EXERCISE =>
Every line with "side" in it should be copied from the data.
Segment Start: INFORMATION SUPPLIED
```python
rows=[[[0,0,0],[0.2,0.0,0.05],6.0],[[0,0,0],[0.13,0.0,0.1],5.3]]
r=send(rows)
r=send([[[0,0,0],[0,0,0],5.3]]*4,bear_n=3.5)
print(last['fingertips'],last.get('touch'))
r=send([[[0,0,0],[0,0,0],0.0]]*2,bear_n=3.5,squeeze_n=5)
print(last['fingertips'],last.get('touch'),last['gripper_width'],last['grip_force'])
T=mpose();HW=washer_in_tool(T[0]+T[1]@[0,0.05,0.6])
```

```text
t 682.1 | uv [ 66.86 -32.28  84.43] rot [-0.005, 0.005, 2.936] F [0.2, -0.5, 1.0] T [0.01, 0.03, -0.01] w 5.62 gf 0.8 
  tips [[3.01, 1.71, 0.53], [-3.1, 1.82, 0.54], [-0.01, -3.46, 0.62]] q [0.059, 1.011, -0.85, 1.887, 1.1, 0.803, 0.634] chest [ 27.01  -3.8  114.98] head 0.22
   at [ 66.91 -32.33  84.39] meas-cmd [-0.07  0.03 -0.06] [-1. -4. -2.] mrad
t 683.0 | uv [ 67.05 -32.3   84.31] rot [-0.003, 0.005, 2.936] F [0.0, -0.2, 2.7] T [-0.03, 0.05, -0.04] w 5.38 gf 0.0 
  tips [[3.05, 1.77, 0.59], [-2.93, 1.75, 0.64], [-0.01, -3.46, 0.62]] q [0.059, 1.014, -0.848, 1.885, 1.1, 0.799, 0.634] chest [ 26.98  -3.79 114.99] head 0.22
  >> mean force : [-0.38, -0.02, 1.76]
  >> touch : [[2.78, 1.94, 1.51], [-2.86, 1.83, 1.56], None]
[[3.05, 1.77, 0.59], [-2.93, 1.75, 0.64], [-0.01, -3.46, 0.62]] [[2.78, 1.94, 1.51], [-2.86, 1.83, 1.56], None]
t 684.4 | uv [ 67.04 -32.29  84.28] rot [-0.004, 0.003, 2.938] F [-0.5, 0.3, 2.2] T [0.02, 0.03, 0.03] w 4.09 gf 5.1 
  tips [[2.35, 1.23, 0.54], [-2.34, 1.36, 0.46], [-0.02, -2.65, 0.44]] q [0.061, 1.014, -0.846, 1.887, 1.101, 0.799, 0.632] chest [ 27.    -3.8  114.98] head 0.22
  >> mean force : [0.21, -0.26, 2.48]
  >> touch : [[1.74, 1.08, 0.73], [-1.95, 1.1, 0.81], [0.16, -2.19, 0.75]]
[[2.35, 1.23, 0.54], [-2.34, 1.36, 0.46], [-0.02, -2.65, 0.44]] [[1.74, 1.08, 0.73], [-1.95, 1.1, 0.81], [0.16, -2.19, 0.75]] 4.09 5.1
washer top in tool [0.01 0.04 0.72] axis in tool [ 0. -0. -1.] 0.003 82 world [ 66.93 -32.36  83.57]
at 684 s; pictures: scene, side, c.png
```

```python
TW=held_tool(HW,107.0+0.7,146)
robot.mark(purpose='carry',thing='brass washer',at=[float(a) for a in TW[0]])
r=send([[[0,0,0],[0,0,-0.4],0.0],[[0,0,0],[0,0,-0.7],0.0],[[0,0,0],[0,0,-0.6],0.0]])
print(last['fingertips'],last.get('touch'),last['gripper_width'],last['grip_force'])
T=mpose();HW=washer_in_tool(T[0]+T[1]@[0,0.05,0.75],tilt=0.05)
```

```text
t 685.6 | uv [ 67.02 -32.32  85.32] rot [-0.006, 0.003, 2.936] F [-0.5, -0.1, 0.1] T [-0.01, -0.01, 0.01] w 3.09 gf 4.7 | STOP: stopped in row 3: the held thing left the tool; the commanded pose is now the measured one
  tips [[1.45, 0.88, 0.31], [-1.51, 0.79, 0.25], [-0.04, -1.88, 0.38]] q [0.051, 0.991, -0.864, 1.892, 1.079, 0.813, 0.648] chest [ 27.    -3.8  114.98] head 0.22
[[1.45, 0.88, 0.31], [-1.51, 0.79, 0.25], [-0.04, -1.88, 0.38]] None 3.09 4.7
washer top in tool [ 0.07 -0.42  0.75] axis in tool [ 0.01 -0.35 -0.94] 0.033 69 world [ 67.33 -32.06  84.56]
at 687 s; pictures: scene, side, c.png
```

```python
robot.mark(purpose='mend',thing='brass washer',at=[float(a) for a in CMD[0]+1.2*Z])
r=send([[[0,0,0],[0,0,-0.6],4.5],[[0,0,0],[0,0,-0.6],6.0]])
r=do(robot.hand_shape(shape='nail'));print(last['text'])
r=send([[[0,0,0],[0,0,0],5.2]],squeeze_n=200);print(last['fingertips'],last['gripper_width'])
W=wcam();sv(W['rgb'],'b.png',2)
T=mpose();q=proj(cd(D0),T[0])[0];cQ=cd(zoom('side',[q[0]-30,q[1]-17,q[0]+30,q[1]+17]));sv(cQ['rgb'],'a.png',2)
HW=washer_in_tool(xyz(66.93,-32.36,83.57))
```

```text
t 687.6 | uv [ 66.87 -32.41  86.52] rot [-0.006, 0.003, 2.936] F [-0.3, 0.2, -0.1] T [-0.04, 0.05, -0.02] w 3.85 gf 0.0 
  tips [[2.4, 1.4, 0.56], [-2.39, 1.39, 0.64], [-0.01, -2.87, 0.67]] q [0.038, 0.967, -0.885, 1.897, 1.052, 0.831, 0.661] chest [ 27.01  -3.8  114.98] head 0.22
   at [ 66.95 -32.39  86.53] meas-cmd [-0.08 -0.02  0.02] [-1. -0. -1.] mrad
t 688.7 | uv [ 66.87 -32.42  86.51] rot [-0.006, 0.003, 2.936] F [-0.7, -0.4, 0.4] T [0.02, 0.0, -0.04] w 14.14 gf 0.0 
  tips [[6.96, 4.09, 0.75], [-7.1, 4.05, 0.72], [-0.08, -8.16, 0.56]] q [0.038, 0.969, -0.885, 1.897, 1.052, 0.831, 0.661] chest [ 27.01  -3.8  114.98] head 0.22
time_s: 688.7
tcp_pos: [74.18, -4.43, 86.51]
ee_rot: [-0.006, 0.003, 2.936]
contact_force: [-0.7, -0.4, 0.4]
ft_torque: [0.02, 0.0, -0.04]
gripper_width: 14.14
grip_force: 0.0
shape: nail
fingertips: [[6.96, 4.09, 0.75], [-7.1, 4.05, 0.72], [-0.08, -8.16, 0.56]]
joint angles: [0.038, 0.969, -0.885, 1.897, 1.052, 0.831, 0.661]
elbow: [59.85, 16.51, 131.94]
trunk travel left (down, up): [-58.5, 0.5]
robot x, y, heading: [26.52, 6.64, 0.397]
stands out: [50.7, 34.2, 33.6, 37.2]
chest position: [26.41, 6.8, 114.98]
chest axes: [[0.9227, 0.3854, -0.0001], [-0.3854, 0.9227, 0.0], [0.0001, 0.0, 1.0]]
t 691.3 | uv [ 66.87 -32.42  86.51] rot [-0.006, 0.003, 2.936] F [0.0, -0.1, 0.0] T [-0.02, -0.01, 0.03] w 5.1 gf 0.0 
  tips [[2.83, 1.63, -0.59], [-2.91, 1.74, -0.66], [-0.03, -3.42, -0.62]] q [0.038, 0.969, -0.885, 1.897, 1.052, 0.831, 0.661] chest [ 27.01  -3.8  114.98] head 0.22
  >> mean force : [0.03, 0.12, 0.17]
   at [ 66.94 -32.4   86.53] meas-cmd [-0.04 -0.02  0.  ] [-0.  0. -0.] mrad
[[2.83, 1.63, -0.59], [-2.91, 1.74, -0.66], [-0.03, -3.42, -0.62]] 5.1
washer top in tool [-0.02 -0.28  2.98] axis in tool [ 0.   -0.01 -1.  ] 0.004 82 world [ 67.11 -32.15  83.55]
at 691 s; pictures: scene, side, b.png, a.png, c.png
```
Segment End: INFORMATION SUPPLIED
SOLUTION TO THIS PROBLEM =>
at 684 s; pictures: scene, side, c.png
at 687 s; pictures: scene, side, c.png
T=mpose();q=proj(cd(D0),T[0])[0];cQ=cd(zoom('side',[q[0]-30,q[1]-17,q[0]+30,q[1]+17]));sv(cQ['rgb'],'a.png',2)
at 691 s; pictures: scene, side, b.png, a.png, c.png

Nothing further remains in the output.